Un ragazzo di 23 anni, è stato trovato morto nel parcheggio del Dipartimento di Matematica dell’Università di Perugia. È accaduto questa mattina, intorno alle 4. Quando i soccorsi sono arrivati sul posto non c’era già più nulla da fare.
L’aggressione e i primi rilievi
L’aggressione, secondo le prime ricostruzioni, è avvenuta con un’arma da taglio, che avrebbe colpito il ragazzo al collo e che è stata individuata dai soccorritori durante la prima ispezione del corpo. Alcuni ragazzi presenti hanno raccontato di una colluttazione tra il giovane e altri coetanei (forse stranieri), che sarebbero fuggiti subito dopo l’aggressione. Gli amici del 23enne avrebbero comunque fornito indicazioni alla polizia sull’identità dell’aggressore.
La lite sarebbe nata per qualche parola di troppo e poi degenerata in tragedia.
La vittima e le indagini
Il giovane deceduto proveniva dalle Marche, dall’area di Fabriano, ed era di origine albanese di seconda generazione: Hekuran Cumani il suo nome. Sul posto, in via Pascoli, sono intervenute le forze dell’ordine di Perugia per eseguire i rilievi e e hanno ascoltato le testimonianze dei presenti.
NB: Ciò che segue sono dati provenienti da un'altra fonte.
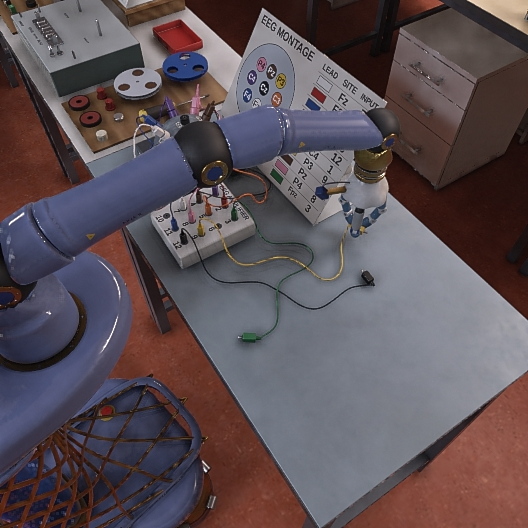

Gli agenti stanno inoltre analizzando le immagini delle videocamere di sorveglianza della zona per ricostruire l’esatta dinamica dei fatti e identificare tutti i responsabili, che al momento risultano ancora in fuga.
Un delitto nel cuore dell’università
L’omicidio è avvenuto nel cuore dell’Università di Perugia, in una delle aree più frequentate dagli studenti: la Conca ai piedi dell’acropoli, dove si trovano i Dipartimenti di Matematica, Scienze politiche, Economia, Giurisprudenza, Fisica e Geologia, Chimica, Biologia e Biotecnologie e Scienze farmaceutiche.
Attorno all’ampio parcheggio di via Pascoli, teatro dell’aggressione, si trovano anche la mensa universitaria e il locale 100Dieci Caffè (dove ieri sera la vittima si sarebbe trovata insieme ad amici, tutti arrivati dalle Marche con lui per passare una serata diversa), punti di ritrovo molto frequentati dai giovani.
Le indagini cercheranno di appurare ogni aspetto dell’accaduto.